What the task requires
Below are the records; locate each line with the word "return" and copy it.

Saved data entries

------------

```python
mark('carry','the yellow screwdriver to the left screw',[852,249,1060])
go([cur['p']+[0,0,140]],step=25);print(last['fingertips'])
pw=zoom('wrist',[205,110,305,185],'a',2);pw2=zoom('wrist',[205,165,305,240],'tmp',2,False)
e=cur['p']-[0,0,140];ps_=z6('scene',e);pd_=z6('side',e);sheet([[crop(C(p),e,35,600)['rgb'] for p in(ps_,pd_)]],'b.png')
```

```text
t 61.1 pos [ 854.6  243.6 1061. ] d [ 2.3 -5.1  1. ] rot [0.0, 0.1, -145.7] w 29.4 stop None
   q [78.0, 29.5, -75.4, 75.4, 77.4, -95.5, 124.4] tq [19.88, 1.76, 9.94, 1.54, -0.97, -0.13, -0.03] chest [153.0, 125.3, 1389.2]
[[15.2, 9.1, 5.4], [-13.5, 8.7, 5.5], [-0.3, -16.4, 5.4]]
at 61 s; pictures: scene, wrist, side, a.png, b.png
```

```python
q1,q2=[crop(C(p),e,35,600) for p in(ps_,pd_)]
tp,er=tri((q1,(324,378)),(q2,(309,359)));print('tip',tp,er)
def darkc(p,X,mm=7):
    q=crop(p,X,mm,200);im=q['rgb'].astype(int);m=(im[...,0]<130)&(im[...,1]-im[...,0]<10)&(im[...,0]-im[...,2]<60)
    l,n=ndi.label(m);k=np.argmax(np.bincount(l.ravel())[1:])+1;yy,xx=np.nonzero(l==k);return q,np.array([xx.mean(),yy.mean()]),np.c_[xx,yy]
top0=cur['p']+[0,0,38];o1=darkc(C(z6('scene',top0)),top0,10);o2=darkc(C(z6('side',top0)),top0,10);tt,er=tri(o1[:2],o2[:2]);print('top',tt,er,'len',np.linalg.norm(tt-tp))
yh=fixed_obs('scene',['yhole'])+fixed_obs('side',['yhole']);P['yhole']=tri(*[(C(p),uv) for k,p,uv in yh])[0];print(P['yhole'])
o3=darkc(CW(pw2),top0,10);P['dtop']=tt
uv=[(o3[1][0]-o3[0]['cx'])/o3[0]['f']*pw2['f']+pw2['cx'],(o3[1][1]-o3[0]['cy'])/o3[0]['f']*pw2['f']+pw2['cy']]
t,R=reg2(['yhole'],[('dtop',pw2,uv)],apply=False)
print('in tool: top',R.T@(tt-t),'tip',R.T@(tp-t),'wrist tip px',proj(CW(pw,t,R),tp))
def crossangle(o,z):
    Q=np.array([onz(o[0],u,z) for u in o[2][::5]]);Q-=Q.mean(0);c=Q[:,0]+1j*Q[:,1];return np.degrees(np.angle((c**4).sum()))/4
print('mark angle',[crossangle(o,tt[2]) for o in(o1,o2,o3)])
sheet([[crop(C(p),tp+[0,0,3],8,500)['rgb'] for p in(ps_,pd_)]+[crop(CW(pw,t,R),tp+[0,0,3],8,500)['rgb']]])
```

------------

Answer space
    l,n=ndi.label(m);k=np.argmax(np.bincount(l.ravel())[1:])+1;yy,xx=np.nonzero(l==k);return q,np.array([xx.mean(),yy.mean()]),np.c_[xx,yy]
    Q=np.array([onz(o[0],u,z) for u in o[2][::5]]);Q-=Q.mean(0);c=Q[:,0]+1j*Q[:,1];return np.degrees(np.angle((c**4).sum()))/4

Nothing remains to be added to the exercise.